Idosos ganham voz por meio da literatura em projeto da Unespar no CRAS de Paranaguá
O que começou como uma proposta de fortalecimento de vínculos sociais dentro do Centro de Referência de Assistência Social (CRAS) do bairro Nilson Neves, em Paranaguá, se transformou em um projeto literário que conecta universidade e comunidade por meio da leitura. A iniciativa teve início com o educador social Marlon Renan Graça, dentro do Serviço de Convivência e Fortalecimento de Vínculos, voltado a pessoas em situação de vulnerabilidade social.
“A gente entendeu a literatura como uma ferramenta poderosa para trabalhar os vínculos familiares e comunitários. Começamos com encontros mensais, e o grupo foi crescendo. Hoje temos uma turma engajada, que não só participa, como também produz. Já conseguimos publicar uma poesia de um dos integrantes e temos um livro com as histórias deles previsto para o ano que vem”, conta Marlon.

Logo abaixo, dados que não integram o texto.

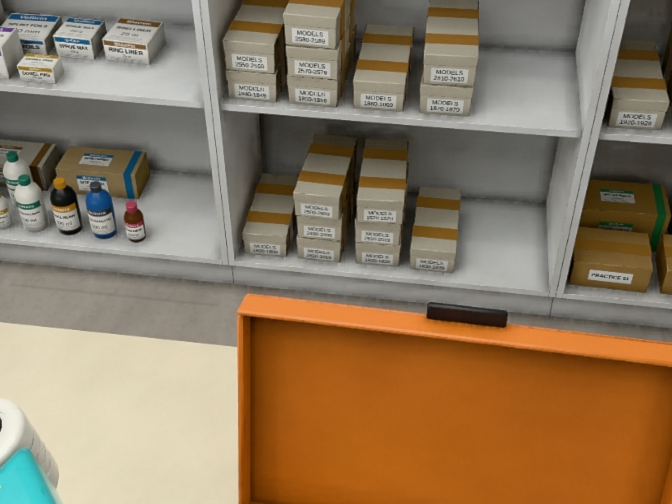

O projeto conta com o apoio da Universidade Estadual do Paraná (UNESPAR), por meio do curso de Letras – Português. Atualmente, a ação é desenvolvida em parceria com estudantes da universidade, sob a coordenação dos professores Wendel Cássio Christal e Cristiane Pagoto.

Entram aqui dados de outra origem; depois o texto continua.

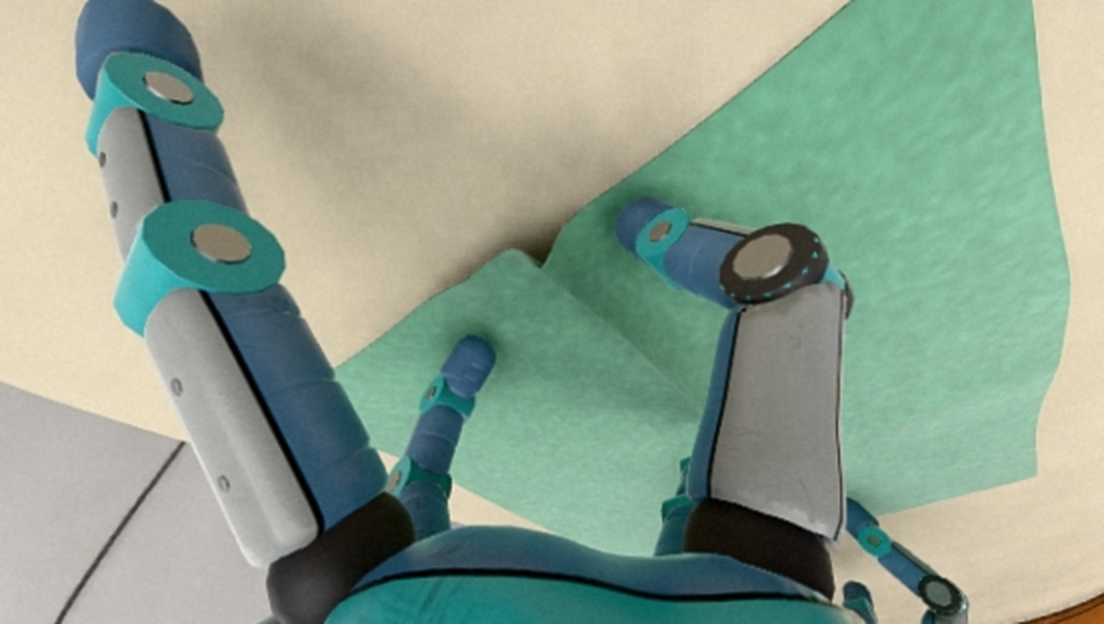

“É um projeto pelo qual temos muito carinho. Os alunos da UNESPAR preparam os textos com antecedência, e vêm até o CRAS para fazer a mediação das leituras com os participantes, principalmente mulheres e idosos. É uma ação que promove escuta, reflexão e uma troca afetiva com a literatura”, destaca o professor Wendel.
A aluna do 4º ano de Letras, Ana Paula, relata que o projeto é de extrema importância, tanto na formação quanto no aspecto pessoal. “Cada encontro é diferente, sempre ouvimos histórias que nos marcam. Isso nos transforma como estudantes e, também, como seres humanos”, afirma Ana Paula Pontes.
“Nós começamos como voluntárias, por curiosidade, e logo nos envolvemos. Todo o processo é pensado com muito cuidado. Lá na UNESPAR, discutimos os textos, analisamos as possibilidades e planejamos as atividades que traremos para cá. Cada mês tem um tema, um texto e uma proposta nova de conversa”, explica Noeli da Silva Caetano, também do 4º ano.
Segundo elas, os idosos esperam com entusiasmo por cada encontro. “Eles já deixam anotado na agenda, se organizam, se preparam. Alguns até sugerem autores. Uma vez pediram para conhecer Machado de Assis — e a gente trouxe! Essa troca é fundamental. A gente não vem aqui para ensinar, mas para construir junto”, completa Ana Paula.
A participação ativa dos frequentadores do CRAS foi além das rodas de leitura. Em 2024, o senhor Rubens Estevan Calixton, de 77 anos, integrante do grupo de idosos, participou do evento “XXI Varal de Poesias: A poesia dos povos originários”, promovido pela UNESPAR, declamando seus versos durante a cerimônia. O evento contou com um concurso de poemas, e dois textos dele foram selecionados e publicados em um livro.
“O senhor Rubens esteve presente na noite do evento, declamou seus poemas e agora faz parte da publicação. Por isso esse momento aqui no CRAS é tão especial: estamos lançando o livro com a presença dele e entregando os exemplares impressos aos participantes”, destaca a professora Cristiane Pagotto.
Mesmo com a versão digital disponível, o contato com o livro físico é considerado essencial. “O exemplar impresso cria um vínculo afetivo com a leitura. Segurar o livro, sentir o papel — isso tudo aproxima ainda mais a literatura das pessoas. É uma valorização do que foi vivido e construído junto”, afirma Cristiane.
Entre os participantes, Rubens é um dos mais ativos. Ele teve dois poemas publicados no livro do Varal de Poesias, e nesta quarta (10) ele recebeu o exemplar impresso com orgulho. “Sempre quis escrever poesia, mas, por conta do trabalho, nunca tive tempo. Só depois que me aposentei é que pude me dedicar a isso. Comecei pelo Sesc, depois entrei em outras atividades, como o curso de alfabetização da Catedral, que faço junto com minha esposa e com muito carinho”, conta Rubens.
“Eu queria ter começado mais cedo, mas a vida nem sempre é como a gente deseja. A gente vive como dá. Por isso eu digo: tem quem acredita que não existe milagre, e tem quem acredita que a vida é um milagre. Eu sou desse segundo tipo”, completou o poeta.